On the year, the Steelers’ run game has, at best, sputtered even with a first-round runner in Harris. Pittsburgh is averaging just 3.8 yards per carry, tied for 28th in the league with just nine rushing touchdowns, which is tied 27th overall. They have the shortest “long” run of any team, QB Mason Rudolph’s 26-yard scramble against the Detroit Lions. The longest run by a Steelers’ running back this year is Najee Harris’ 23-yard scamper.

Even in that defense of the offensive line, Johnson went on to point out the central problem with the Steelers’ run game. He noted the Chiefs played almost exclusively two-high shells Sunday, daring Pittsburgh to run the ball against lighter boxes. The Steelers still struggled to, forcing them to throw into those two-high looks. It led to another poor offensive performance, shutout at halftime and scoring just ten points, the lone touchdown coming in garbage time.

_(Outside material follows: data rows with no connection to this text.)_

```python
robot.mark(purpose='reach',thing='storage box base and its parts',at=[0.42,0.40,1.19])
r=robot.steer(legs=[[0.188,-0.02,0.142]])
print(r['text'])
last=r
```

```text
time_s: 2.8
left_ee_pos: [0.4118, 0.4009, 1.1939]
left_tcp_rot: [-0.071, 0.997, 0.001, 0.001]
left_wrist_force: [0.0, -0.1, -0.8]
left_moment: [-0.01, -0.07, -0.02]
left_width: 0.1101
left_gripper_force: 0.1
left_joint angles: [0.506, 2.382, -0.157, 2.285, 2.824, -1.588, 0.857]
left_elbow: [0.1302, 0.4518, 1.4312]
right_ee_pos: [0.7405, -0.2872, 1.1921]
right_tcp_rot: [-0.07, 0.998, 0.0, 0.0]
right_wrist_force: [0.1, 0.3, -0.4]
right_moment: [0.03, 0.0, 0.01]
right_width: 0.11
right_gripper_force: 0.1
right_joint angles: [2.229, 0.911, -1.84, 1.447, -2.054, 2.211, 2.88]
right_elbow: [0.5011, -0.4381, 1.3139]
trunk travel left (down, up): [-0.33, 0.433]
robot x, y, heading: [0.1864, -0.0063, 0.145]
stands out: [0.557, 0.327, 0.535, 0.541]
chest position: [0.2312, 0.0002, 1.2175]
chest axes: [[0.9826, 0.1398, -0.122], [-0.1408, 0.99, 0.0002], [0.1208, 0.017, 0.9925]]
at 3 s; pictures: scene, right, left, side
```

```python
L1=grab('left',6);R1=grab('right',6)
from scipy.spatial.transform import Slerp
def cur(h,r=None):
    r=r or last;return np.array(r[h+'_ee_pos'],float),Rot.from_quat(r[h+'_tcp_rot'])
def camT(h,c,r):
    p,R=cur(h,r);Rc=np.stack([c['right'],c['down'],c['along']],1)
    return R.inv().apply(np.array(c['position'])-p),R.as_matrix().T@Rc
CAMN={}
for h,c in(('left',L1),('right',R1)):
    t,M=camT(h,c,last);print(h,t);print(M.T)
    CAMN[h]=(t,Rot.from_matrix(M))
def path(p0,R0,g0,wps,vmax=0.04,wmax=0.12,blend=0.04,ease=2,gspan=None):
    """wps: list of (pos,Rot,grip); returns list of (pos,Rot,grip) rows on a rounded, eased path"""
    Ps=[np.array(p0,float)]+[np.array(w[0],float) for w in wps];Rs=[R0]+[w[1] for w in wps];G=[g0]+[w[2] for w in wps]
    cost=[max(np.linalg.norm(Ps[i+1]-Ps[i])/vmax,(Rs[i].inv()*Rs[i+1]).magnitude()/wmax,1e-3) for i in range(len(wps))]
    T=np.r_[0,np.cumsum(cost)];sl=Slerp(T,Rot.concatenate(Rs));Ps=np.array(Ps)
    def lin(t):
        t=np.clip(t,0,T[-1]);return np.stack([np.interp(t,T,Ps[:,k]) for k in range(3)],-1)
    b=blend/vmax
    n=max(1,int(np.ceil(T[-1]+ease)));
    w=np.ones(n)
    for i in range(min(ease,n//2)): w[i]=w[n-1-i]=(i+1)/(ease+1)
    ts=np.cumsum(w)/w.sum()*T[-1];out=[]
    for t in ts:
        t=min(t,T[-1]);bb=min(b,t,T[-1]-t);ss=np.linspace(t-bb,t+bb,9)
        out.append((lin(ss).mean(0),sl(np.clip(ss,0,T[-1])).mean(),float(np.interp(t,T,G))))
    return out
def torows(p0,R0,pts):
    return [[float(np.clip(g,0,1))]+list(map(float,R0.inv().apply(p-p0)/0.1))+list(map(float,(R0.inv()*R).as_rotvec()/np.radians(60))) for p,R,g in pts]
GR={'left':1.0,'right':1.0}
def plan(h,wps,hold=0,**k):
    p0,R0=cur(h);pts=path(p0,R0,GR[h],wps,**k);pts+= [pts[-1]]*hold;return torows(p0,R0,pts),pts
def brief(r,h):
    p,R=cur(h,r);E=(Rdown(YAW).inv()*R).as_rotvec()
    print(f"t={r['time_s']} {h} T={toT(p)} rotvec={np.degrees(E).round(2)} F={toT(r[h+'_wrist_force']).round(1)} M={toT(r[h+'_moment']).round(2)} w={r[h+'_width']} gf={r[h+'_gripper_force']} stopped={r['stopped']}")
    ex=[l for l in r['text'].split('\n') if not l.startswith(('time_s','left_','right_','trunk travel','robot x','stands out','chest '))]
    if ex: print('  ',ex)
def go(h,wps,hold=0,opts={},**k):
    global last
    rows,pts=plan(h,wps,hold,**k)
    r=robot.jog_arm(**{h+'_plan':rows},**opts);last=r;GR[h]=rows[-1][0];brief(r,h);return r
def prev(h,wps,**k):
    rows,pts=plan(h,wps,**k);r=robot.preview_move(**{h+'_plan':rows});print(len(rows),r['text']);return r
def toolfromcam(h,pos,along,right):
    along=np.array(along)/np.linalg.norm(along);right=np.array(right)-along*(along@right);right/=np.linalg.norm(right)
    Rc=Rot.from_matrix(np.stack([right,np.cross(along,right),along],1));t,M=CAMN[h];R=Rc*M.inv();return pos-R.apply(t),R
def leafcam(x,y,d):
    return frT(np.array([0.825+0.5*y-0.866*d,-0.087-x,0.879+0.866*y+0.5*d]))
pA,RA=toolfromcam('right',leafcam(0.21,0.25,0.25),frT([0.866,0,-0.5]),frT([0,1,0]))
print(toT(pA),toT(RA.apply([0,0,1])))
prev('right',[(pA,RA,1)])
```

Johnson sticking up for his teammates is admirable even if his argument – why don’t you strap on the shoulder pads – is a silly one. You don’t have to be an offensive lineman to criticize a group so obviously struggling. The Steelers aren’t lacking effort but they are lacking technique and talent to consistently win up front. Pittsburgh is likely to continue making changes to the front five this offseason, which will be the clearest sign from the organization that this group needs work.